What nqkjw described is only 1/2 the equation, initial timing is every bit as important if you drive your car on the street.
If your engine has been modified with a bigger cam, ported heads, increased compression, etc. the initial timing spec from the factory is no longer valid. If you have a stock engine then nqkjw's instructions will get you close as will just setting the timing to the factory receomended initial timing.
If you want to really dial in the timing to get the best idle quality, throttle reponse and make your carb tuning much easier then you need to establish what the engine needs for initial which will very likely require you to get into the distributor to maintain the 34-36 that your engine wants (based on your user name I am assuming sb LA with open chamber heads).
Initial timing is established by adding or subtracting timing to get maximum manifold vacuum while maintaining a constant rpm. That is change the timing a small amount and readjust the idle and keep repeating until maximum manifld vacuum is found.
If you have a cam with significantly more duration than stock don't be surprised if you find the initial up in the 20 degrees BTDC. A number like this will definately require you to reduce the mechanical advance in the distributor.

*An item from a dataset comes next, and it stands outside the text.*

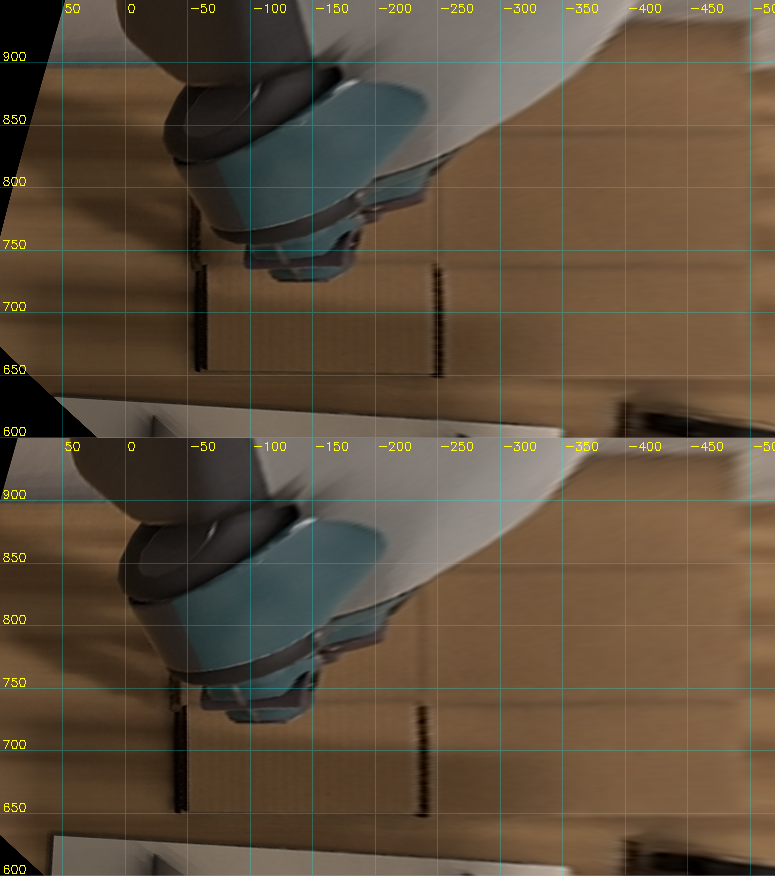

This is where an aftermarket distributor from Mopar Perfromance, MSD, Accel, Mallory, etc. will make your life easier, they have adjustable mechanical advance stops. If you are going to use your factory distributor you will either need to use epoxy or weld up the slots to reduce the amount of advance.
Once you get the initial and total right you can start to play with the advance springs. Again for a street driven vehicle you want the timing all in in the 2500 +/- rpm range.